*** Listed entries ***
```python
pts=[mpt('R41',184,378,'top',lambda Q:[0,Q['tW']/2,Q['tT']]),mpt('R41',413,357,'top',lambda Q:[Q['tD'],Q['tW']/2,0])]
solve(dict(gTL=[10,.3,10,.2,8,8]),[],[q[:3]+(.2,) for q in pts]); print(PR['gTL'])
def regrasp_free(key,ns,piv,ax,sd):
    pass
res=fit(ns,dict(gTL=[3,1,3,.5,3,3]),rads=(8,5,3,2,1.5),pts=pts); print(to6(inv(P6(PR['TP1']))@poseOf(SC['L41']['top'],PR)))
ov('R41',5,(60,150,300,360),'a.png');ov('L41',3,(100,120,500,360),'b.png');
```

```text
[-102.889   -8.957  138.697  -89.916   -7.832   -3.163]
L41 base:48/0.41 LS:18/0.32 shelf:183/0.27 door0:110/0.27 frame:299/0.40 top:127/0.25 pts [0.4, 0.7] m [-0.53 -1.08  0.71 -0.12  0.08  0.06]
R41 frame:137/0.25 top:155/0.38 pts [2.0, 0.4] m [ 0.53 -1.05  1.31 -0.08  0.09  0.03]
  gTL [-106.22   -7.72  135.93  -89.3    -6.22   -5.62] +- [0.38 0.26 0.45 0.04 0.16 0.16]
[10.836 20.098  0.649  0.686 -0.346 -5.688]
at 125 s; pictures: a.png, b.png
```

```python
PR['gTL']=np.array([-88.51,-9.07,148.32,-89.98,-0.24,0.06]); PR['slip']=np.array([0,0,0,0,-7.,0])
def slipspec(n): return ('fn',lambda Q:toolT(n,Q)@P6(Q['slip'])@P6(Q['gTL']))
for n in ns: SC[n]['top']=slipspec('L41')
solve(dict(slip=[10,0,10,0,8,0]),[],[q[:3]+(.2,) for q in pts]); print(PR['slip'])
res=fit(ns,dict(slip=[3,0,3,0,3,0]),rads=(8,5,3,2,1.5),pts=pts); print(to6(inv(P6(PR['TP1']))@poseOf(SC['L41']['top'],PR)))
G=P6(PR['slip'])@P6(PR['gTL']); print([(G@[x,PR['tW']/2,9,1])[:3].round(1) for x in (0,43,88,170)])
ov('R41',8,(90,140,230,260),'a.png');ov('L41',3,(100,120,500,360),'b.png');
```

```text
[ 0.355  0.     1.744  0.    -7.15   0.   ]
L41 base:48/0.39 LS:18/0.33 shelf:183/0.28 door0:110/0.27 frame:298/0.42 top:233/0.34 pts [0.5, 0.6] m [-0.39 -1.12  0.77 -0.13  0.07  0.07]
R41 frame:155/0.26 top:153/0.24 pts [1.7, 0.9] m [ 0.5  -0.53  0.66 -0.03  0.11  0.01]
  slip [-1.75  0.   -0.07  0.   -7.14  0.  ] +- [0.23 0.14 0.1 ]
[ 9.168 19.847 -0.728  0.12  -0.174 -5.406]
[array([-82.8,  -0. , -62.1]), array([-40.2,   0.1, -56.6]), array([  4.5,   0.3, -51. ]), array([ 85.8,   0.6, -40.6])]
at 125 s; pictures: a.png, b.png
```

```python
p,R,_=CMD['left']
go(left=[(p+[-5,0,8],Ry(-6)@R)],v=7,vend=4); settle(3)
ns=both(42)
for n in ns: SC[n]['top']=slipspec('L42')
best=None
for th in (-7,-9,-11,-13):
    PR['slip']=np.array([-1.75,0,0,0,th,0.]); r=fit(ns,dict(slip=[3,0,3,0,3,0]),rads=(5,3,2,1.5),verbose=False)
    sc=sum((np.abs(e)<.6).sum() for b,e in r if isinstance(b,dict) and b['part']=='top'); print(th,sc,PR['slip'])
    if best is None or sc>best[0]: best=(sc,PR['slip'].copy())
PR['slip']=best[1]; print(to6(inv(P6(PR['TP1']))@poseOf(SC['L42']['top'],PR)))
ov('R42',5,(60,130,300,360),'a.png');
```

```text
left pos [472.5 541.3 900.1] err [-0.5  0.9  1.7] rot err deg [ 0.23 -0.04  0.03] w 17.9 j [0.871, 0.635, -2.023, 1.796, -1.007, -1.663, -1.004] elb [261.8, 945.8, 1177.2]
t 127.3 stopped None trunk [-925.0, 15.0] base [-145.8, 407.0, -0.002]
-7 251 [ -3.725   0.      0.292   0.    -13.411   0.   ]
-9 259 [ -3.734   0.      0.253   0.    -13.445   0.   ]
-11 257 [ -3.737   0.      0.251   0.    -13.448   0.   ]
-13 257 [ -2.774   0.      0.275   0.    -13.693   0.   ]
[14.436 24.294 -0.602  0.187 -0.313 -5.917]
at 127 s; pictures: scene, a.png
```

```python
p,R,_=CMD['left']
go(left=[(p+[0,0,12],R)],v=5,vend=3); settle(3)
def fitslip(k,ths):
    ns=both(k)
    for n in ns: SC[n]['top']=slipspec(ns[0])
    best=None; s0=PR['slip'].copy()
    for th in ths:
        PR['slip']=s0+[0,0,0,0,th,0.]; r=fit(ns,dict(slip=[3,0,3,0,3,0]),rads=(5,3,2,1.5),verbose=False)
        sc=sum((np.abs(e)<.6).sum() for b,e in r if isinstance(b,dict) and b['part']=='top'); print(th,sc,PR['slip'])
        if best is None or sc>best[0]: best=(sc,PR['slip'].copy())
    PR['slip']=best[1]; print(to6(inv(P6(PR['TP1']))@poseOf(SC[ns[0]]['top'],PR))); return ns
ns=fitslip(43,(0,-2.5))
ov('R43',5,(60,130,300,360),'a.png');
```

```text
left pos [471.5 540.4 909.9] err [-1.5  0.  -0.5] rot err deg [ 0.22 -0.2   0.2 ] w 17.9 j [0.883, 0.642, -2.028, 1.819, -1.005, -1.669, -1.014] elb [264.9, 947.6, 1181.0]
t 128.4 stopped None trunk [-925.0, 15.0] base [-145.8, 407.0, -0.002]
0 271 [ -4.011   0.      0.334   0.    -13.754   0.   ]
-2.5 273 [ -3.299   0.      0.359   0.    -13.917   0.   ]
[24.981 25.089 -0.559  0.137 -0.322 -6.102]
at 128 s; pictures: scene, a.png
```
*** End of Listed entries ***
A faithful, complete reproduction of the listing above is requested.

```python
pts=[mpt('R41',184,378,'top',lambda Q:[0,Q['tW']/2,Q['tT']]),mpt('R41',413,357,'top',lambda Q:[Q['tD'],Q['tW']/2,0])]
solve(dict(gTL=[10,.3,10,.2,8,8]),[],[q[:3]+(.2,) for q in pts]); print(PR['gTL'])
def regrasp_free(key,ns,piv,ax,sd):
    pass
res=fit(ns,dict(gTL=[3,1,3,.5,3,3]),rads=(8,5,3,2,1.5),pts=pts); print(to6(inv(P6(PR['TP1']))@poseOf(SC['L41']['top'],PR)))
ov('R41',5,(60,150,300,360),'a.png');ov('L41',3,(100,120,500,360),'b.png');
```

```text
[-102.889   -8.957  138.697  -89.916   -7.832   -3.163]
L41 base:48/0.41 LS:18/0.32 shelf:183/0.27 door0:110/0.27 frame:299/0.40 top:127/0.25 pts [0.4, 0.7] m [-0.53 -1.08  0.71 -0.12  0.08  0.06]
R41 frame:137/0.25 top:155/0.38 pts [2.0, 0.4] m [ 0.53 -1.05  1.31 -0.08  0.09  0.03]
  gTL [-106.22   -7.72  135.93  -89.3    -6.22   -5.62] +- [0.38 0.26 0.45 0.04 0.16 0.16]
[10.836 20.098  0.649  0.686 -0.346 -5.688]
at 125 s; pictures: a.png, b.png
```

```python
PR['gTL']=np.array([-88.51,-9.07,148.32,-89.98,-0.24,0.06]); PR['slip']=np.array([0,0,0,0,-7.,0])
def slipspec(n): return ('fn',lambda Q:toolT(n,Q)@P6(Q['slip'])@P6(Q['gTL']))
for n in ns: SC[n]['top']=slipspec('L41')
solve(dict(slip=[10,0,10,0,8,0]),[],[q[:3]+(.2,) for q in pts]); print(PR['slip'])
res=fit(ns,dict(slip=[3,0,3,0,3,0]),rads=(8,5,3,2,1.5),pts=pts); print(to6(inv(P6(PR['TP1']))@poseOf(SC['L41']['top'],PR)))
G=P6(PR['slip'])@P6(PR['gTL']); print([(G@[x,PR['tW']/2,9,1])[:3].round(1) for x in (0,43,88,170)])
ov('R41',8,(90,140,230,260),'a.png');ov('L41',3,(100,120,500,360),'b.png');
```

```text
[ 0.355  0.     1.744  0.    -7.15   0.   ]
L41 base:48/0.39 LS:18/0.33 shelf:183/0.28 door0:110/0.27 frame:298/0.42 top:233/0.34 pts [0.5, 0.6] m [-0.39 -1.12  0.77 -0.13  0.07  0.07]
R41 frame:155/0.26 top:153/0.24 pts [1.7, 0.9] m [ 0.5  -0.53  0.66 -0.03  0.11  0.01]
  slip [-1.75  0.   -0.07  0.   -7.14  0.  ] +- [0.23 0.14 0.1 ]
[ 9.168 19.847 -0.728  0.12  -0.174 -5.406]
[array([-82.8,  -0. , -62.1]), array([-40.2,   0.1, -56.6]), array([  4.5,   0.3, -51. ]), array([ 85.8,   0.6, -40.6])]
at 125 s; pictures: a.png, b.png
```

```python
p,R,_=CMD['left']
go(left=[(p+[-5,0,8],Ry(-6)@R)],v=7,vend=4); settle(3)
ns=both(42)
for n in ns: SC[n]['top']=slipspec('L42')
best=None
for th in (-7,-9,-11,-13):
    PR['slip']=np.array([-1.75,0,0,0,th,0.]); r=fit(ns,dict(slip=[3,0,3,0,3,0]),rads=(5,3,2,1.5),verbose=False)
    sc=sum((np.abs(e)<.6).sum() for b,e in r if isinstance(b,dict) and b['part']=='top'); print(th,sc,PR['slip'])
    if best is None or sc>best[0]: best=(sc,PR['slip'].copy())
PR['slip']=best[1]; print(to6(inv(P6(PR['TP1']))@poseOf(SC['L42']['top'],PR)))
ov('R42',5,(60,130,300,360),'a.png');
```

```text
left pos [472.5 541.3 900.1] err [-0.5  0.9  1.7] rot err deg [ 0.23 -0.04  0.03] w 17.9 j [0.871, 0.635, -2.023, 1.796, -1.007, -1.663, -1.004] elb [261.8, 945.8, 1177.2]
t 127.3 stopped None trunk [-925.0, 15.0] base [-145.8, 407.0, -0.002]
-7 251 [ -3.725   0.      0.292   0.    -13.411   0.   ]
-9 259 [ -3.734   0.      0.253   0.    -13.445   0.   ]
-11 257 [ -3.737   0.      0.251   0.    -13.448   0.   ]
-13 257 [ -2.774   0.      0.275   0.    -13.693   0.   ]
[14.436 24.294 -0.602  0.187 -0.313 -5.917]
at 127 s; pictures: scene, a.png
```

```python
p,R,_=CMD['left']
go(left=[(p+[0,0,12],R)],v=5,vend=3); settle(3)
def fitslip(k,ths):
    ns=both(k)
    for n in ns: SC[n]['top']=slipspec(ns[0])
    best=None; s0=PR['slip'].copy()
    for th in ths:
        PR['slip']=s0+[0,0,0,0,th,0.]; r=fit(ns,dict(slip=[3,0,3,0,3,0]),rads=(5,3,2,1.5),verbose=False)
        sc=sum((np.abs(e)<.6).sum() for b,e in r if isinstance(b,dict) and b['part']=='top'); print(th,sc,PR['slip'])
        if best is None or sc>best[0]: best=(sc,PR['slip'].copy())
    PR['slip']=best[1]; print(to6(inv(P6(PR['TP1']))@poseOf(SC[ns[0]]['top'],PR))); return ns
ns=fitslip(43,(0,-2.5))
ov('R43',5,(60,130,300,360),'a.png');
```

```text
left pos [471.5 540.4 909.9] err [-1.5  0.  -0.5] rot err deg [ 0.22 -0.2   0.2 ] w 17.9 j [0.883, 0.642, -2.028, 1.819, -1.005, -1.669, -1.014] elb [264.9, 947.6, 1181.0]
t 128.4 stopped None trunk [-925.0, 15.0] base [-145.8, 407.0, -0.002]
0 271 [ -4.011   0.      0.334   0.    -13.754   0.   ]
-2.5 273 [ -3.299   0.      0.359   0.    -13.917   0.   ]
[24.981 25.089 -0.559  0.137 -0.322 -6.102]
at 128 s; pictures: scene, a.png
```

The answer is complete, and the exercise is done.